In the case of Mother Teresa, John Paul II initially lifted the
five-year rule, allowing her process to start early. Although the second
miracle attributed to her intervention — a Brazilian man who recovered
from a brain infection after praying to her — is alleged to have
occurred in 2008, Vatican officials say they were not made aware of it
until 2013, following Francis’ official trip to Brazil.
All Francis did to further her cause, officials suggest, was sign on the dotted line.
Yet in other instances, Francis has effectively waved the two-miracle
rule, accepting only one, or even none, no fewer than eight times.
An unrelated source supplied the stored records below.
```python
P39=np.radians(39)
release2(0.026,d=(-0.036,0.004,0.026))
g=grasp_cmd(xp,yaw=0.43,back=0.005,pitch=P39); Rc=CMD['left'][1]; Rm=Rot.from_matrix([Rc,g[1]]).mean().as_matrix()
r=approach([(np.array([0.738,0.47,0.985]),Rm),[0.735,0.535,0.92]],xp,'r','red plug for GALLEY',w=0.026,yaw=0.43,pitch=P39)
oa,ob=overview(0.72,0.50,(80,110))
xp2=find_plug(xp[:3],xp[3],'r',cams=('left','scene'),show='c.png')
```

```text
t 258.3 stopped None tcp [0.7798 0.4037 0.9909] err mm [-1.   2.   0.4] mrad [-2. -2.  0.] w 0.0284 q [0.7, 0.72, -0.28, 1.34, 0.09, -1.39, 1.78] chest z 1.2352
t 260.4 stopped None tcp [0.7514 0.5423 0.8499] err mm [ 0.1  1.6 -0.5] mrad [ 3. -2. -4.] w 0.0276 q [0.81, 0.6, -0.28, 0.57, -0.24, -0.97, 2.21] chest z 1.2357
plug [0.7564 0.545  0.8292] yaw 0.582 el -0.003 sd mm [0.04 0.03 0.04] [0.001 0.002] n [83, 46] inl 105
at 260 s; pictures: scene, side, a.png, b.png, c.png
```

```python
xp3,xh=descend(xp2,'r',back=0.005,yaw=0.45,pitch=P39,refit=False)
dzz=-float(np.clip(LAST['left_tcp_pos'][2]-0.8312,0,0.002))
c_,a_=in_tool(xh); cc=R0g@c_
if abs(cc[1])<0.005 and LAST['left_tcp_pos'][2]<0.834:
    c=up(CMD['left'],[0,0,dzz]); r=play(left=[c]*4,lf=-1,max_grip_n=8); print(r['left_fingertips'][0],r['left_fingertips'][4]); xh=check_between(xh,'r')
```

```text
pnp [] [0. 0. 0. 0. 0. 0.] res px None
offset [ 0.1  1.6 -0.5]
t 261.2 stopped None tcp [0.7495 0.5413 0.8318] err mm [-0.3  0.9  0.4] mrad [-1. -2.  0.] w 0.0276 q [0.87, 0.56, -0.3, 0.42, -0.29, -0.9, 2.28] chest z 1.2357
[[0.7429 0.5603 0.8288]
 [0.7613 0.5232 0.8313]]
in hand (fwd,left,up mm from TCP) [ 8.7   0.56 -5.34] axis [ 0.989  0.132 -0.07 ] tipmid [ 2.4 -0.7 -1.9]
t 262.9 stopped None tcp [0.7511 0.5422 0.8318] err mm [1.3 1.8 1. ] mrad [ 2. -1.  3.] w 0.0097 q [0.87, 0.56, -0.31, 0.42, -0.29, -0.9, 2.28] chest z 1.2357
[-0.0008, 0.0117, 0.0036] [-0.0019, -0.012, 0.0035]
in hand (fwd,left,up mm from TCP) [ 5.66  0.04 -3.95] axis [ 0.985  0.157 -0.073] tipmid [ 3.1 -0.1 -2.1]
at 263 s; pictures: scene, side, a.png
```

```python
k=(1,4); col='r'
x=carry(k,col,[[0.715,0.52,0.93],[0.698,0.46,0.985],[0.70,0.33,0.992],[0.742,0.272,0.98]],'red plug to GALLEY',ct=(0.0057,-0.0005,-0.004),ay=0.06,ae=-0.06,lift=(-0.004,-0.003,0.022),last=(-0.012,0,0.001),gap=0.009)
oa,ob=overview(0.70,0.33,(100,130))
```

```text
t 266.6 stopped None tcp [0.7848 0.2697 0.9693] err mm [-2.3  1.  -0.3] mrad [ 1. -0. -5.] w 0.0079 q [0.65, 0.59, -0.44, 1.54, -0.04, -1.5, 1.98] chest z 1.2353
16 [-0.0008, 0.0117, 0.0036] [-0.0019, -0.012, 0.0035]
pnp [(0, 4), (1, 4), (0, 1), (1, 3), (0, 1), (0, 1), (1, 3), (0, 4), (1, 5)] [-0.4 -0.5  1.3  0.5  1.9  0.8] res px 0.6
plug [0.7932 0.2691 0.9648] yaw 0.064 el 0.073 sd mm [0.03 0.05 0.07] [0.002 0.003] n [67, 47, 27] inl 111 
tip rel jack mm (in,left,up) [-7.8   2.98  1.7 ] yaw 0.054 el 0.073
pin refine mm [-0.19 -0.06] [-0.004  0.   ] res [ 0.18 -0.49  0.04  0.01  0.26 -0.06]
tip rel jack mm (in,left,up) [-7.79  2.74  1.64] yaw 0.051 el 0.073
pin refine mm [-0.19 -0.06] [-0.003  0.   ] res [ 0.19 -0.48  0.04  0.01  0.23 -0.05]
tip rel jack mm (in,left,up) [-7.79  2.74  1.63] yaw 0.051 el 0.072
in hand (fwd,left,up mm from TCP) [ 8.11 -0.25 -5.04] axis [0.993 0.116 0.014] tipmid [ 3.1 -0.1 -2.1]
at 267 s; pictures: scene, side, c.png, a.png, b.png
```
In
select cases, that has served to speed up sainthood.
They include the case of Peter Faber, one of the founders of Francis’
own Jesuit order and a figure viewed as a personal hero of the pope.
Francis, on his own birthday, canonized Faber, earlier telling the
Catholic magazine America the reasons he found him so worthy.
It was, the pope said, because of Faber’s “dialogue with all, even
the most remote and even with his opponents, his simple piety, a certain
naïveté perhaps, his being available straightaway, his careful interior
discernment, the fact that he was a man capable of great and strong
decisions but also capable of being so gentle and loving.”